Итак, поддержка консервативных групп была обеспечена. Как же и с кем вести борьбу? Бенкендорф, говоря о людях, «склонных к злоумышлениям», указывает и корень зла: «Число последних выросло до ужасающей степени с тех пор, как множество французских искателей приключений, овладев у нас воспитанием юношества, занесли в Россию революционные начала своего отечества, и еще более со времени последней войны, через сближение наших молодых офицеров с либералами тех стран Европы, куда заводили нас наши победы»[126].

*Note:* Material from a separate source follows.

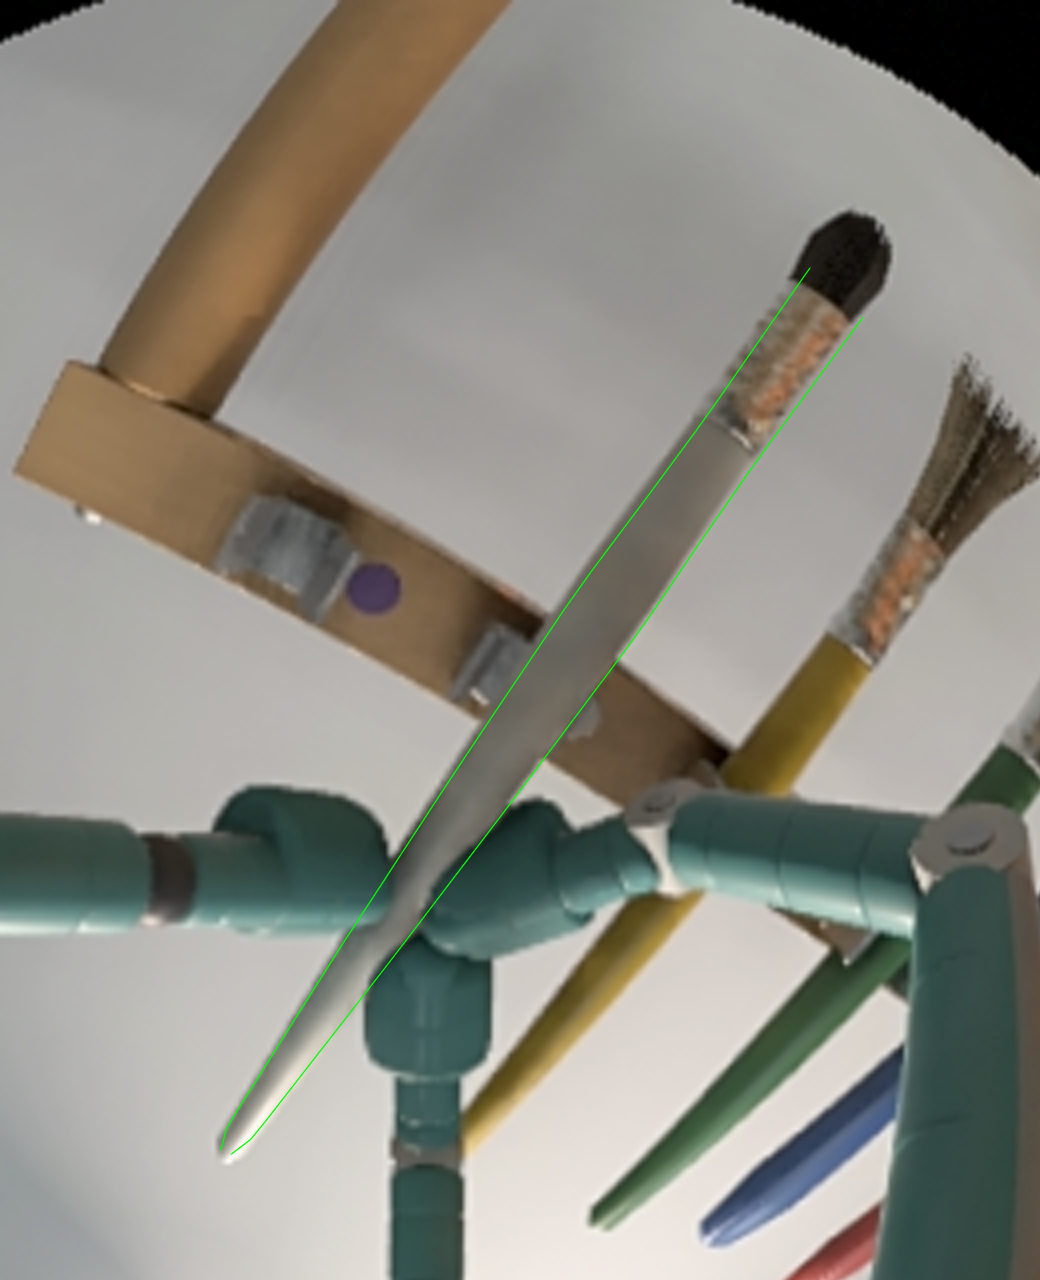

Для Бенкендорфа все дело сводилось к злокозненному действию французской революционной бациллы и к ставшему уже тогда трафаретным объяснению декабристского движения наполеоновскими походами. Французская болезнь — это, как мы знаем, был и диагноз Милорадовича — Фогеля, ревностно искоренявших якобинскую заразу. Но отзыв шефа жандармов — это уже testimonium paup eritatis[127], потому что его собственные подчиненные гораздо вернее и острее оценивали и причины декабрьского восстания, и последующие настроения различных классовых групп.